Obstinación

Alfredo Jocelyn-Holt | Sección: Historia, Política

La intransigencia siempre impresiona, más aún en momentos revolucionarios como en el que estamos. ¿Será porque hay principios en juego, o porque dinámicas psicológicas peculiares alientan tan obstinadas intenciones? Pienso en sujetos históricos intelectualmente preparados, convencidos de tener la razón por lo mismo, quienes no solo no ceden, porfían a toda costa. Pienso en un portento como Thomas Jefferson, y su empecinada defensa de la Revolución Francesa in situ, vísceras a la vista.

En efecto, imagínelo en París, representando a su país, escribiendo en 1787 a James Madison antes de la toma de la Bastilla, “Un poco de rebelión de vez en cuando es buena cosa”, y a otro de sus confidentes: “El árbol de la libertad debe refrescarse de tanto en tanto con la sangre de patriotas y tiranos. Es su abono natural”. Por cierto, las consecuencias que habrían de acarrear anhelos radicales, propuestos así de frívolamente, se desconocían (la revolución era todavía un suceso inédito). Con todo, gente de su persuasión se vio sobrepasada. Su apuesta a favor del Marqués de La Fayette y grupos afines, reformistas, supuestamente capaces de “moderar” el proceso, le falla. Extraordinario, por tanto, que se emperrara con esto de la revolución, después de un rato, ¿no le parece?

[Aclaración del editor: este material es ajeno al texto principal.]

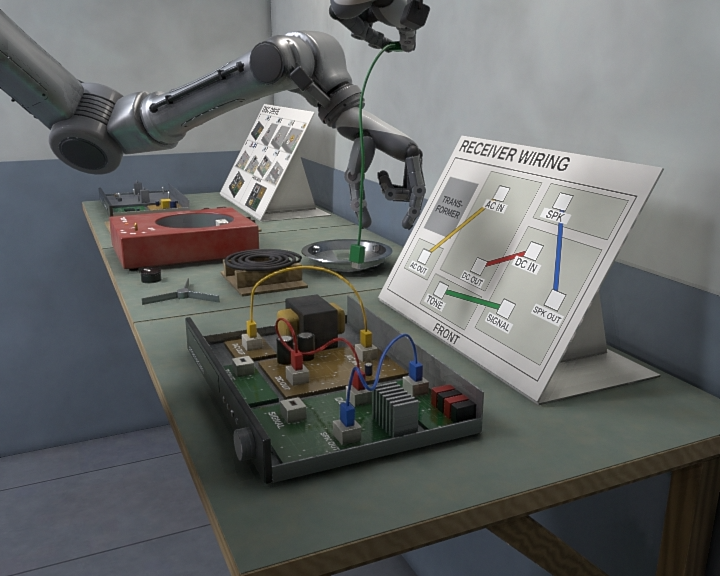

De vuelta en Norteamérica, en su calidad nada menos que de Secretario de Estado, volverá a insistir. Y eso que, hacia ese entonces, el terror jacobino se había desatado, lo impresiona, pero no atina a ofrecer consuelo a sus víctimas. Vea usted qué dice: “La muerte de algunos de los mártires de esta causa ha herido profundamente mis sentimientos, pero prefiero que hayan muerto a ver desolada la mitad de la tierra. Si en cada país no hubiera quedado más que un Adán y una Eva, pero libres, eso hubiera sido mejor que el actual estado de cosas”. Jefferson es tan optimista que cree que, al final, la libertad y la razón prevalecerán. Prejuicio que lo hace pasar por alto la posterior reacción y entronización del despotismo napoleónico, incluso. Es que, además, no dejará nunca de estar convencido de que la historia de Europa se afincará en Francia, no en Inglaterra o las restantes monarquías en pie, espejismo que le impedirá entender a menudo cómo vendría el naipe.

Me detengo en Jefferson porque su psicología revolucionaria lo deja a uno pensando. Si alguien de su indiscutible genio pudo incurrir en semejantes desvaríos, ¿por qué otros, menos brillantes, no habrían también de cegarse reiteradas veces, suponiendo que el optimismo los excusa? Se celebra la Independencia de Chile en estos días. Quizá lo nuestro no fue tan brillante o portentoso, pero reconozcamos que el que no haya habido revolución en 1810, y primara cierta sana cautela, le imprimió al país una sensatez que, por cierto, se echa de menos en nuestros días.

Nota: Este artículo fue publicado originalmente por La Tercera, el viernes 18 de septiembre del 2020.